Clause 19 - Abolition of NHS Tribunal
Health and Social Care Bill
9:30 am

Mr John Denham (Minister of State, Department of Health; Southampton, Itchen, Labour)
Clause 19 sets out the arrangements for the abolition of the NHS tribunal, which is an integral feature of the proposals in the NHS plan to modernise the way in which poorly performing primary care practitioners are dealt with. We want to make the system more effective, quicker and fairer, not only for patients, but for practitioners.

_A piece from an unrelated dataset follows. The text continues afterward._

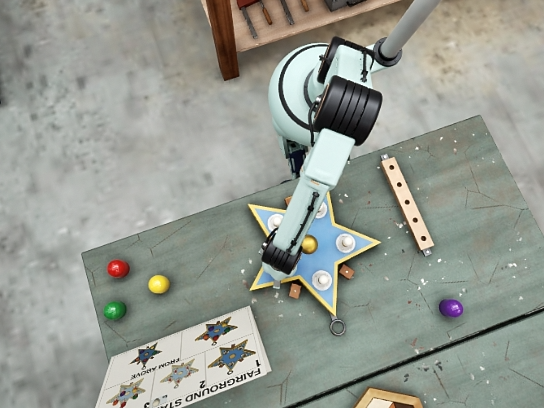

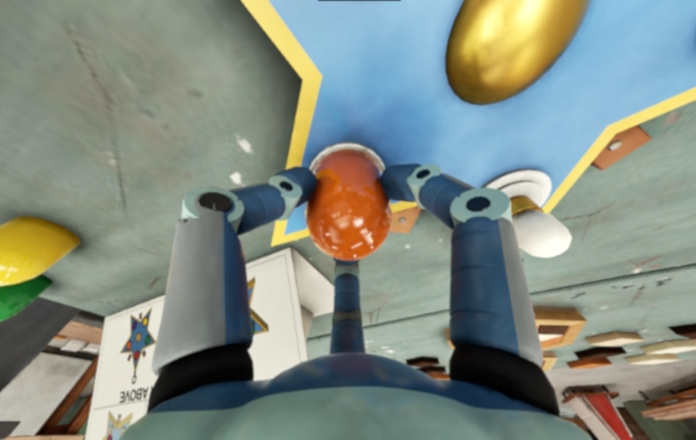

I hope that you will bear with me, Mr. Maxton, if I put clause 19 in context by referring, at least in passing, to clauses 22 to 28, which are relevant. Taken together, the clauses update the provisions for managing health authority practitioner lists. Clauses 22, 25 and 27, which we will debate subsequently, deal with lists and cover doctors, dentists, pharmacists and optometrists. They relate to non-principals as well as principals, and to practitioners who operate under parts I or II of the National Health Service Act 1977. Clause 22 deals with part II principals by amending the existing powers on admission to health authority medical, dental, ophthalmic, pharmaceutical and dispensing doctor lists. Clause 25 extends the concept of health authority lists to non-principals, and clause 27 extends it to doctors and dentists who are part I practitioners.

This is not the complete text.